Avoid fast acceleration
This is most important in stop-and-start city driving.
Other useful tips
In the past I pre-measured bulk drink mixes and put them into Zip-lock plastic bags. I then mixed them in a 2 liter nalgene bottle for the whole group. Since drink mix comes in 1 liter or 1 quart sizes I now put the drink mix on the individual camper's checklist and let each one choose and mix their own. It saves me the space of a 2 liter bottle, reduces cost and the trouble of pre-measuring.
You might want to try using corn bread mix instead of corn meal. This gives the same texture but adds sweetness to the fish. My groups love it
Over the years Kermit has won great acclaim for his margarita recipe.

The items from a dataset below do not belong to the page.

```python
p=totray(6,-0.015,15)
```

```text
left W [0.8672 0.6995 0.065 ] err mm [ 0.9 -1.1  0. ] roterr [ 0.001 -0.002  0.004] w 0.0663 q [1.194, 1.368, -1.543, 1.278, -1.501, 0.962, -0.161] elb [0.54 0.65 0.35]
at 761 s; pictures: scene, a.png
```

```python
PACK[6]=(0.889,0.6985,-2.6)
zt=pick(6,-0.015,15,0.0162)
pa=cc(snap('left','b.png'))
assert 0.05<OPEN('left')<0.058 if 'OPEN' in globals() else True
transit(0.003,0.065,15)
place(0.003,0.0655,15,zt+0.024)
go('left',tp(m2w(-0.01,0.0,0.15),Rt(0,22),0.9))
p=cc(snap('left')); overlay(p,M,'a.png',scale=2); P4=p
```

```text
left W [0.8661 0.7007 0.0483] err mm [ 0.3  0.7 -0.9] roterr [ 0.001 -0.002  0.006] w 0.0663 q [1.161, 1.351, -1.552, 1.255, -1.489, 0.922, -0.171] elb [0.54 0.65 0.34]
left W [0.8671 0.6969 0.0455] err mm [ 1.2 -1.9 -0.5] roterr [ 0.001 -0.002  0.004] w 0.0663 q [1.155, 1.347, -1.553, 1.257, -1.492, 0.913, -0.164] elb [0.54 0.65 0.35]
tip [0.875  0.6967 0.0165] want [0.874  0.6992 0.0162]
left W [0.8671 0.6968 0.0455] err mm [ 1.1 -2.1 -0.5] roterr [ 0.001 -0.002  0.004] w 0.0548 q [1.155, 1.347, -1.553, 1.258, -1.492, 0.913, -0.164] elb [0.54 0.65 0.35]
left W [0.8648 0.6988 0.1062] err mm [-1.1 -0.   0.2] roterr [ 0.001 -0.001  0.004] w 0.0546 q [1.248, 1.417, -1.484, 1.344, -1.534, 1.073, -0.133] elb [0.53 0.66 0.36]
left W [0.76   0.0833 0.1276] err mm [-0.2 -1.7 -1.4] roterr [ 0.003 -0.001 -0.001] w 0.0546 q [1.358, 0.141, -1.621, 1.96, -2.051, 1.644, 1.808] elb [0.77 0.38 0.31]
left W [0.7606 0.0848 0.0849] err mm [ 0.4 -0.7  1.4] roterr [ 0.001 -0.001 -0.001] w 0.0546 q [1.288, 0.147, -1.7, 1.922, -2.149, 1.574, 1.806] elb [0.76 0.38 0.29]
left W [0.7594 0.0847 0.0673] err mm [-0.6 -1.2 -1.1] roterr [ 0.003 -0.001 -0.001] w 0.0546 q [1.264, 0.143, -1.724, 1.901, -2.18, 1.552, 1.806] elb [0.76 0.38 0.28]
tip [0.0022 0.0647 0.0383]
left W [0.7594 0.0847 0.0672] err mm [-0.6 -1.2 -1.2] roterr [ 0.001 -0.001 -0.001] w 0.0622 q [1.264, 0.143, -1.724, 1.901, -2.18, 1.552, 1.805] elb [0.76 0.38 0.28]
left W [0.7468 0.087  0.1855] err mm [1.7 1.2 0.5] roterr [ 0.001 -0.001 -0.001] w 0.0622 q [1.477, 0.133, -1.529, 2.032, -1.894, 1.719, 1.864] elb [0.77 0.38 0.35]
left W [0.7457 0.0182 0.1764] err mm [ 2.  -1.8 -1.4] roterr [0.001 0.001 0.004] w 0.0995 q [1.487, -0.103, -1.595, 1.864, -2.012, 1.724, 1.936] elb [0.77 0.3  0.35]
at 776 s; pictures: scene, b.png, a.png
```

With the many requests for the recipe it is being published here for your convenience. For preparation in your kitchen at home you will need the following items:
Blender, Ice, Real Lemon juice, Triple Sec or Orange Liqueur, Rum, Tequila, sugar or Cane Syrup and Frozen Limeade.
I can't imagine the pioneers crossing the country without paper towels. I had difficulty trying to pack a paper towel roll and protect it from water. I started pulling the towels off the roll, folding them over and putting them into a zip-lock plastic bags. These fit easily into the plastic food buckets and can be distributed among several buckets if desired.